I liked the way she looked in my coat. It was much too big for her, but she looked safe in the oversized sleeves.

“I was actually surprised when you returned my text message,” she said. “I figured you’d have your phone off during service.”

“If it had been off, you could have always come into the sanctuary.”

“You’re kidding, right?” Madeline looked down at her jeans. “Those folks would’ve chased me out if I had come in wearing this. I’m surprised they didn’t try to kick me out last week.”

“Madeline, I know we can be a little conservative—”

“Conservative? How about downright mean?” She pointed at me, hard and angry. “You people are quick to ask for forgiveness, but won’t think twice about condemning others for the same mistakes.” She shook her head. “If I was God, I’d be pretty damn ashamed of how fucked up the church has gotten.”

Madeline paused to take a breath. I wanted to argue with her, but honestly, I didn’t know where to start. Just like last night, she had gone from playful to fuming in a
matter of seconds—and I had no idea why. Did she really think all Christians were that bad?

“Not all of us think like that, you know.”

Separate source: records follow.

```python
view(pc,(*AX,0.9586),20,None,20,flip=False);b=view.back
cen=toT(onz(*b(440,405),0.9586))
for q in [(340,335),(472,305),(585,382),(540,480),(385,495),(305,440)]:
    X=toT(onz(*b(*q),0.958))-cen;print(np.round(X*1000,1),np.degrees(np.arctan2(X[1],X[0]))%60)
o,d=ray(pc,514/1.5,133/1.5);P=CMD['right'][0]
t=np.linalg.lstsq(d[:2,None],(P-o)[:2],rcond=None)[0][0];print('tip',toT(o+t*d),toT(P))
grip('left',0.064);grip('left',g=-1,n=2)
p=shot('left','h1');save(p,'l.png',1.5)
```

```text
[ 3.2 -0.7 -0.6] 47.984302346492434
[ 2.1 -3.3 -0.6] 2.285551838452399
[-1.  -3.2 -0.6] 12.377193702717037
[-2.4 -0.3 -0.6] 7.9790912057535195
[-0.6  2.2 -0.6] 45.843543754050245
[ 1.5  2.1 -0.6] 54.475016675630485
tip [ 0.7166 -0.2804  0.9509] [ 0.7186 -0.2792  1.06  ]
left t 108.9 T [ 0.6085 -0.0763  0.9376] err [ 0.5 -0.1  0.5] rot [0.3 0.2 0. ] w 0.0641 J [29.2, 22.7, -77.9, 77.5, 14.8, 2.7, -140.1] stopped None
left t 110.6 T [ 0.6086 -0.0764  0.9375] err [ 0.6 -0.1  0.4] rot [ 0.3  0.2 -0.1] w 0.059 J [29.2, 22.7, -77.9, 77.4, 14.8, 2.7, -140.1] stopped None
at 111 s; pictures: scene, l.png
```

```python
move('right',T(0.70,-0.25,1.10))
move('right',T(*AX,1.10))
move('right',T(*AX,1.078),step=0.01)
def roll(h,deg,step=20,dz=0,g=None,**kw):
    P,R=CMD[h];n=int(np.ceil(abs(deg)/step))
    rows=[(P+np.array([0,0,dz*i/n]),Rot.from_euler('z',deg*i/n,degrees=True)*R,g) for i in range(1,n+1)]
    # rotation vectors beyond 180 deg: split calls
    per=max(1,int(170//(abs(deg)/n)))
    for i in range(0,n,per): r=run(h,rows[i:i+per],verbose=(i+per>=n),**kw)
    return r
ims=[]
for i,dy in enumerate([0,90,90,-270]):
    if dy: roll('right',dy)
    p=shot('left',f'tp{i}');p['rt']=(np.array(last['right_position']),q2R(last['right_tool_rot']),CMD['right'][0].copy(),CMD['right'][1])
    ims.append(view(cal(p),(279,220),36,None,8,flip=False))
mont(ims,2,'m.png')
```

She sighed. “I know.” She placed her hand on my arm, close to my elbow. The cold from her fingers seeped through my white cotton shirt, chilling my skin. “I shouldn’t have yelled at you last night. You’re not … you’re not like everyone else. And neither is your dad—he actually cares about his congregation.”

“But I’m sure your dad—”

“He’s an asshole.” Her fingers dug into my flesh. “He’s got all of Sunset Valley Baptist Church convinced he’s damn near the second coming of Christ, but he doesn’t give two shits about those people.” Any second now, I thought she was going to puncture one of the veins in my arm. “He’s a phony, and he’s an asshole. A big, fat asshole.”

She looked down, like she finally realized it was
my
skin she was digging into. “Sorry about that,” she said, removing her hand.

The outline of her hand still showed on my shirtsleeve. “Madeline, what happened between—”

“Let’s not talk about my dad, okay? I’ve wasted too much of my life thinking about him.”

I nodded. “You know, my dad has his faults, too. He won’t let us start a praise-dance team.”

Her lips turned up a little. It wasn’t a smile, but it was close. “You’re thinking about starting a praise-dance ministry?”

“Well, some of the girls in the youth group want to start a praise-dance team. Dad doesn’t think the congregation will go for it.”

“He’s probably right. But don’t give up on the idea. I think it could really work.”

I hated to admit it, but I wondered if I had already given up on the idea.

“I tried to get my father to start a praise-dance ministry; I hope you have better success than I did.” She placed her hand on mine. “Programs like that may not get people into heaven, but it keeps them out of trouble. At least, it’s supposed to keep them out of trouble.”

“I’m sure my father would
love
to hear that.”

“Just because he doesn’t want to hear it doesn’t mean you shouldn’t say it.” She stared at me; the weight of her brown eyes shook me to the very foundations of my soul. “If the girls in your youth group really want to start a praise-dance ministry, you should do it.”